Certain things are clear about Jesus in this passage.
(1) He did not want to die. He was thirty-three and no one wants to die with life just opening on to the best of the years. He had done so little and there was a world waiting to be saved. He knew what crucifixion was like and he shuddered at the thought of it. He had to compel himself to go on – just as we have so often to do.
(2) He did not fully understand why this had to be. He only knew beyond a doubt that this was the will of God and that he must go on. Jesus, too, had to make the great venture of faith, he had to accept – as we so often have to do – what he could not understand.
(3) He submitted to the will of God. Abba is the Aramaic for my father. It is that one word which made all the difference. Jesus was not submitting to a God who made a cynical sport of men and women. Thomas Hardy finishes his novel Tess of the D’Urbervilles, after telling of her tragic life, with the terrible sentence, ‘The President of the Immortals had finished his sport with Tess.’ But Jesus was not submitting to a God who was an iron fate such as Edward Fitzgerald portrays in The Rubaiyat of Omar Khayyam:
But helpless pieces of the game he plays,
Upon this chequer board of nights and days,
Hither and thither moves and checks and slays –
And one by one back in the closet lays.
God was not like that. Even in this terrible hour, when he was making this terrible demand, God was father. When Richard Cameron, the covenanter, was killed, his head and hands were cut off by one Murray and taken to Edinburgh. ‘His father being in prison for the same cause, the enemy carried them to him, to add grief unto his former sorrow, and inquired if he knew them. Taking his son’s head and hands, which were very fair (being a man of a fair complexion like himself) he kissed them and said, “I know them – I know them. They are my son’s – my own dear son’s. It is the Lord. Good is the will of the Lord, who cannot wrong me nor mine, but hath made goodness and mercy to follow us all our days.” ’ If we can call God father everything becomes bearable. Time and again we will not understand, but always we will be certain that ‘The Father’s hand will never cause his child a needless tear.’ That is what Jesus knew. That is why he could go on – and it can be so with us.

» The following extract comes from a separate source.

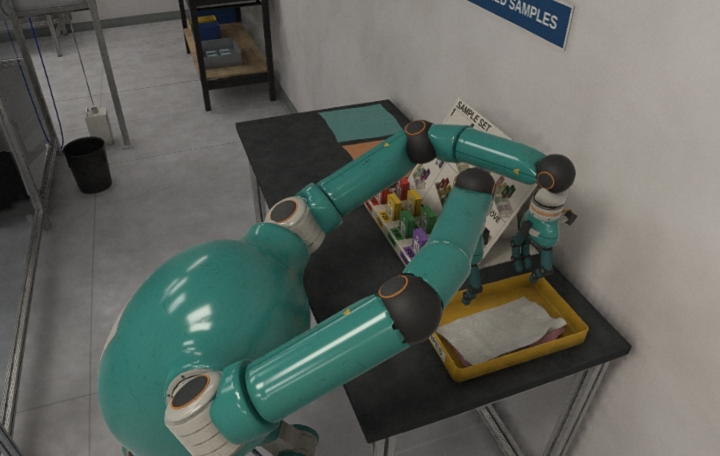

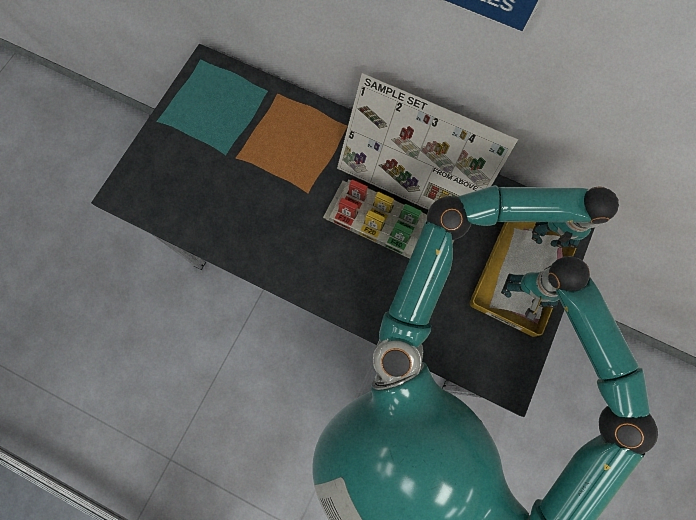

We must note how the passage ends. The traitor and his gang had arrived. What was Jesus’ reaction? Not to run away, although even then, in the night, it would have been easy to escape. His reaction was to face them. To the end, he would neither turn aside nor turn back.
Your will be done (2)
Luke 22:39–46
Jesus went out, and, as his custom was, made his way to the Mount of Olives. The disciples, too, accompanied him. When he came to the place, he said to them, ‘Pray that you may not enter into temptation.’ And he was withdrawn from them, about a stone’s throw, and he knelt and prayed. ‘Father,’ he said, ‘if it is your will, take this cup from me; but not my will, but yours be done.’ And an angel from heaven appeared strengthening him. He was in an agony, and he prayed still more intensely, and his sweat was as drops of blood falling upon the ground. So he rose from prayer and came to his disciples, and found them sleeping from grief. ‘Why are you sleeping?’ he said to them. ‘Rise and pray that you may not enter into temptation.’

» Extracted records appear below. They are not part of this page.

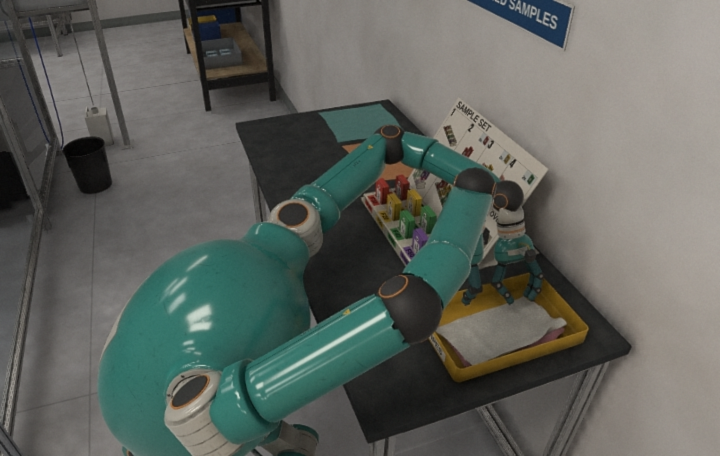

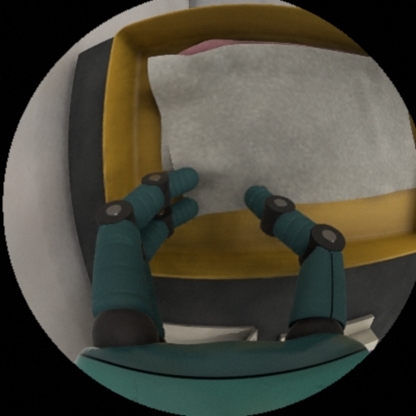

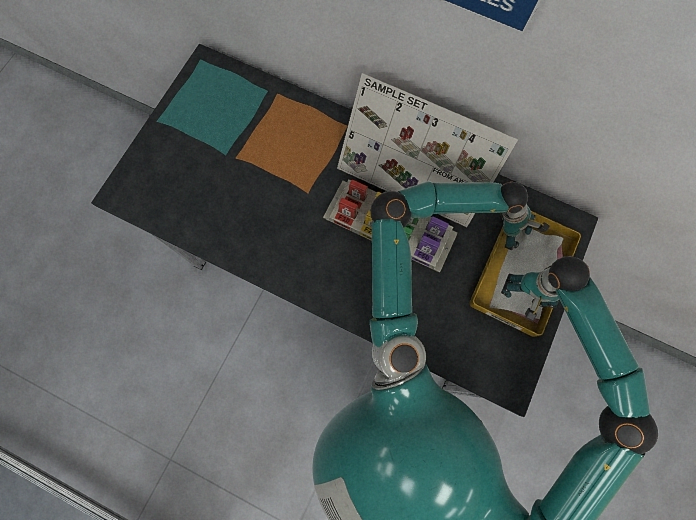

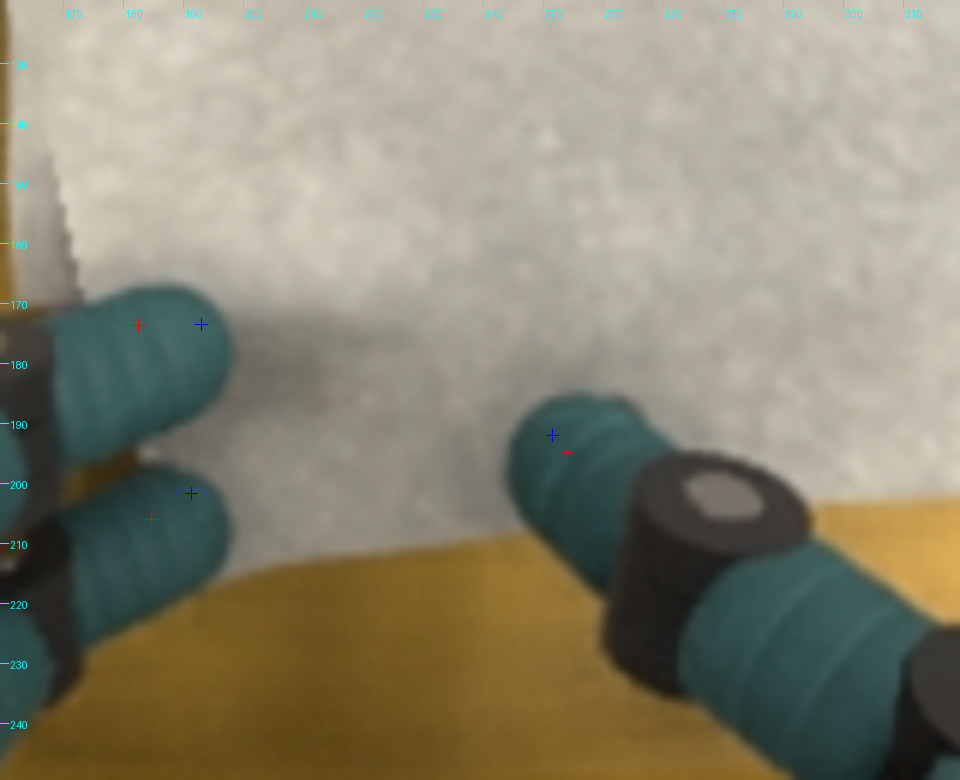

THE space within Jerusalem was so limited that there was no room for gardens. Many well-to-do people, therefore, had private gardens out on the Mount of Olives. Some wealthy friend had given Jesus the privilege of using such a garden, and it was there that Jesus went to fight his lonely battle. He knew what crucifixion was like; he had seen it. He was in an agony; the Greek word is used of someone fighting a battle with sheer fear. There is no scene like this in all history. This was the very hinge and turning point in Jesus’ life. He could have turned back even yet. He could have refused the cross. The salvation of the world hung in the balance as the Son of God literally sweated it out in Gethsemane; and he won.
A famous pianist said of Chopin’s nocturne in C sharp minor, ‘I must tell you about it. Chopin told Liszt, and Liszt told me. In this piece all is sorrow and trouble. Oh such sorrow and trouble! – until he begins to speak to God, to pray; then it is all right.’ That is the way it was with Jesus. He went into Gethsemane in the dark; he came out in the light – because he had talked with God. He went into Gethsemane in an agony; he came out with the victory won and with peace in his soul – because he had talked with God.

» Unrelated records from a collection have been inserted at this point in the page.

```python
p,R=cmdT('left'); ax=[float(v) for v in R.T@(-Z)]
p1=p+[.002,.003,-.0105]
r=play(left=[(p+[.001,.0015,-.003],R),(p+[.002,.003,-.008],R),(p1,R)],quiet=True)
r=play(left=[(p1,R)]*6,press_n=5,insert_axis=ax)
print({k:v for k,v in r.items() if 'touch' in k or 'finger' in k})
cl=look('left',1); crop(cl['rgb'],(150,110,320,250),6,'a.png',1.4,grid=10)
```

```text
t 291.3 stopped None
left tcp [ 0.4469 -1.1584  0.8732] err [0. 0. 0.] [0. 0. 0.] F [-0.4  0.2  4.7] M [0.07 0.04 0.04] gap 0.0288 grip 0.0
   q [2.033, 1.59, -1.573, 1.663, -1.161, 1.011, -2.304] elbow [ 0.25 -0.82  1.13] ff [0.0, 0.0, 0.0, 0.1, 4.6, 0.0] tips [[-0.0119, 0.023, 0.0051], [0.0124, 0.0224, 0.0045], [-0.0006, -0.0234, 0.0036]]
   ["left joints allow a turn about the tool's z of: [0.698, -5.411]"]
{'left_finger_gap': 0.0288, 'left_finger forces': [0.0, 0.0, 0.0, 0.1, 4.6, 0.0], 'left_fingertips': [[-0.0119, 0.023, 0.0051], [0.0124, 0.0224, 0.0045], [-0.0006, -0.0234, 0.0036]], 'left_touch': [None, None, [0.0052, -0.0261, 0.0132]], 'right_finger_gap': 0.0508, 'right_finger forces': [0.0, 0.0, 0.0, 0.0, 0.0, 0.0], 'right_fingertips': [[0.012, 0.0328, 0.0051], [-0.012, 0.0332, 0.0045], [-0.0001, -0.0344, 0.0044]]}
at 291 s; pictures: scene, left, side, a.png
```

It makes all the difference what tone of voice is used when saying, ‘Your will be done.’
(1) It may be said in a tone of helpless submission, as by one who is in the grip of a power against which it is hopeless to fight. The words may be the death-knell of hope.
(2) It may be said as by one who has been battered into submission. The words may be the admission of complete defeat.
(3) It may be said as by one who has been utterly frustrated and who sees that the dream can never come true. The words may be those of a bleak regret or even of a bitter anger which is all the more bitter because nothing can be done about it.
(4) It may be said with the accent of perfect trust. That is how Jesus said it. He was speaking to one who was Father; he was speaking to a God whose everlasting arms were underneath and about him even on the cross. He was submitting, but he was submitting to the love that would never let him go. Life’s hardest task is to accept what we cannot understand; but we can do even that if we are sure enough of the love of God. As Robert Browning wrote in ‘Paracelsus’:
God, thou art love! I build my faith on that …
I know thee, who has kept my path, and made
Light for me in the darkness, tempering sorrow
So that it reached me like a solemn joy:
It were too strange that I should doubt thy love.
Jesus spoke like that; and when we can speak like that, we can look up and say in perfect trust, ‘Your will be done.’
Further Reading
The passages in this book are taken from the following volumes of the New Daily Study Bible Series. Each of these books will set the passage in its scriptural context.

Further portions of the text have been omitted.